The honest answer to “who is the best commercial cleaning company in Ireland?” is “best for what?” A 4,000-employee tech campus in Sandyford has very different needs to a 12-room GP practice in Co. Mayo. The first wants global standardisation, multi-site reporting, and a single invoice; the second wants a named supervisor who answers the phone on a Sunday.

This guide compares seven providers most commonly shortlisted by Irish facilities managers and procurement officers in 2026. Three are tier-1 multi-national or pan-Irish FM groups. Three are mid-market Irish specialists. One is Optus Glean — included so you can see exactly where we fit and where we do not. We have used only information that is findable on each company's own website, the Companies Registration Office (CRO) public register, the Irish Contract Cleaning Association (ICCA) public membership directory, and eTenders award notices. We have not invented revenue figures, head counts, or star ratings.

How we built this comparison

Each provider is rated on six criteria that procurement officers tell us matter most:

  1. Geographic coverage — can they actually serve all 26 counties, or do they sub-contract regionally?
  2. Sector mix — what types of contract do they win on eTenders and what does their site say they specialise in?
  3. Pricing transparency — do they publish indicative rates or always require a site survey before any number?
  4. Accreditations claimed — ISO 9001, ISO 14001, ISO 45001, ICCA membership, Contract Cleaning ERO compliance, Garda vetting.
  5. Account access — how senior is the person you actually deal with day-to-day?
  6. “Best for” — the type of contract where this provider is the strongest fit.

None of the criteria are based on undocumented review counts. Where a provider has a published case study or sector specialism on their own site, we have used that. Where they do not, we have said so.

Comparison table: seven providers at a glance

Read this as a starting filter, not a final ranking. Drop anything that does not match the contract you are buying for.

Provider Type Coverage Sectors strongest in Pricing transparency Best for
Bidvest Noonan Tier-1 FM (Irish-HQ, owned by Bidvest) All-Ireland + UK Aviation, government, large corporate, healthcare Quote-only Multi-site enterprise contracts above €500k/year
OCS Ireland Tier-1 FM (UK-HQ multinational) All-Ireland + UK + 50+ countries Healthcare, education, transport, FM-bundled contracts Quote-only Bundled facilities (cleaning + security + catering)
Mitie Ireland Tier-1 FM (LSE-listed) All-Ireland + UK Government, healthcare, energy, retail estate Quote-only Public-sector frameworks, integrated FM
Derrycourt Tier-2 specialist (Irish-owned) All-Ireland with regional hubs Healthcare, pharma, food, hospitality Quote-only Regulated environments needing specialist IPC
Servest Ireland Tier-2 (part of Atalian Servest group) All-Ireland + UK + EU Corporate, retail, education Quote-only Mid-size multi-site corporate clients
Spotless Commercial Cleaning Tier-2 specialist (Irish-owned) Leinster-strong, Munster & Connacht selectively Office, retail, schools Indicative rates available on request Single-site Dublin/Leinster commercial
Optus Glean Tier-3 specialist (Irish-owned, founder-led) All 26 counties + Northern Ireland; operational hubs Monaghan, Dublin, Cork, Galway Healthcare, hospitality, post-construction, end-of-tenancy, retail, corporate Fixed-price quote within 48 hours; price ranges published in our cleaning prices guide Mid-market clients who want a named account manager and transparent pricing

Bidvest Noonan: the Irish tier-1 incumbent

Bidvest Noonan is the largest Irish-headquartered facilities-services group, formed when Bidvest Services Group acquired the Noonan family business and combined Irish and UK operations under a single brand. Their public-sector footprint is substantial — eTenders award notices over the last 24 months show recurring work for daa (Dublin and Cork airports), HSE hospital sites, and large state-agency campuses.

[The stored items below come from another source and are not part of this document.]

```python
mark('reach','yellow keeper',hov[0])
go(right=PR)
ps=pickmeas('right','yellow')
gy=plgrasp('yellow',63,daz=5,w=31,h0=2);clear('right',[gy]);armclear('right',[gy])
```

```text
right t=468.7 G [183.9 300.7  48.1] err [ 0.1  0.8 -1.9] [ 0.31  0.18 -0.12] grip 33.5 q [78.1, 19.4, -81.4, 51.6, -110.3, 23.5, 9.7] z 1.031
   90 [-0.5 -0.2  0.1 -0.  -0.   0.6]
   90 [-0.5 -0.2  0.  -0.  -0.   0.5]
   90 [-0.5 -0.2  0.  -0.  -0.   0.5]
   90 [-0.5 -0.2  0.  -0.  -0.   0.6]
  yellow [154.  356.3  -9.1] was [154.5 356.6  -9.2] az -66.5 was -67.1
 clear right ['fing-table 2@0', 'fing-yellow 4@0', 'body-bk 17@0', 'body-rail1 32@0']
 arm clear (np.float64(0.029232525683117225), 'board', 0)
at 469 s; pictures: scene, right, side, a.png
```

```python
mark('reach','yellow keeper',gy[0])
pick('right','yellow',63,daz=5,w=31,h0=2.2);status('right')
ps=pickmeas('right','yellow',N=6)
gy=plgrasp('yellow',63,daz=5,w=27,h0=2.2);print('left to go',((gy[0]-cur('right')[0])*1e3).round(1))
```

Where Bidvest Noonan wins: contracts with multiple sites in multiple counties, where the buyer wants a single supplier, single SLA, and consolidated reporting. Their internal QMS infrastructure (audit teams, KPI dashboards, site managers, regional managers) is built for that scale.

Where they lose: single-site SMEs find themselves an account on someone's spreadsheet rather than a relationship. Sub-contracted regional coverage in less-served counties can mean the team you meet at survey is not the team that turns up on Monday morning. Pricing is opaque until you complete a competitive RFI process.

Best for: multi-site enterprise contracts above €500,000/year with formal procurement; pan-Ireland aviation, healthcare, and government FM.

OCS Ireland: the global FM bundler

OCS Group operates in over 50 countries; OCS Ireland inherits the global QMS, ISO certifications, and enterprise reporting infrastructure. They publish detailed sector pages on their Irish site — particularly strong content on healthcare, education, and integrated FM. Their HSE and university wins are typical of their target client.

Where OCS wins: bundled FM contracts that combine cleaning with security, reception, catering, mailroom, and grounds. Procurement teams who want to consolidate from 6 vendors to 1 will find OCS sized for that conversation.

Where they lose: small or mid-market clients whose total annual cleaning spend is under €200k. The sales cycle is long, the proposal is heavy, and the day-to-day relationship sits with a regional account manager who is also looking after a dozen other accounts.

Best for: mid-to-large corporate or institutional clients who want one bill for everything and are willing to pay for the global standardisation.

Mitie Ireland: the LSE-listed multinational

Mitie is FTSE-listed, with public reporting that gives procurement teams unusual transparency on the parent's financial position. Their Irish operation is fully integrated with their UK FM business, which means investment in technology (mobile workforce apps, IoT-enabled cleaning, ESG dashboards) flows through to Irish contracts.

Where Mitie wins: contracts where ESG reporting matters — large public bodies, listed companies, and university estates. Their published sustainability commitments are detailed enough to plug into a procurement officer's own ESG questionnaire. Public-sector frameworks are a Mitie strength.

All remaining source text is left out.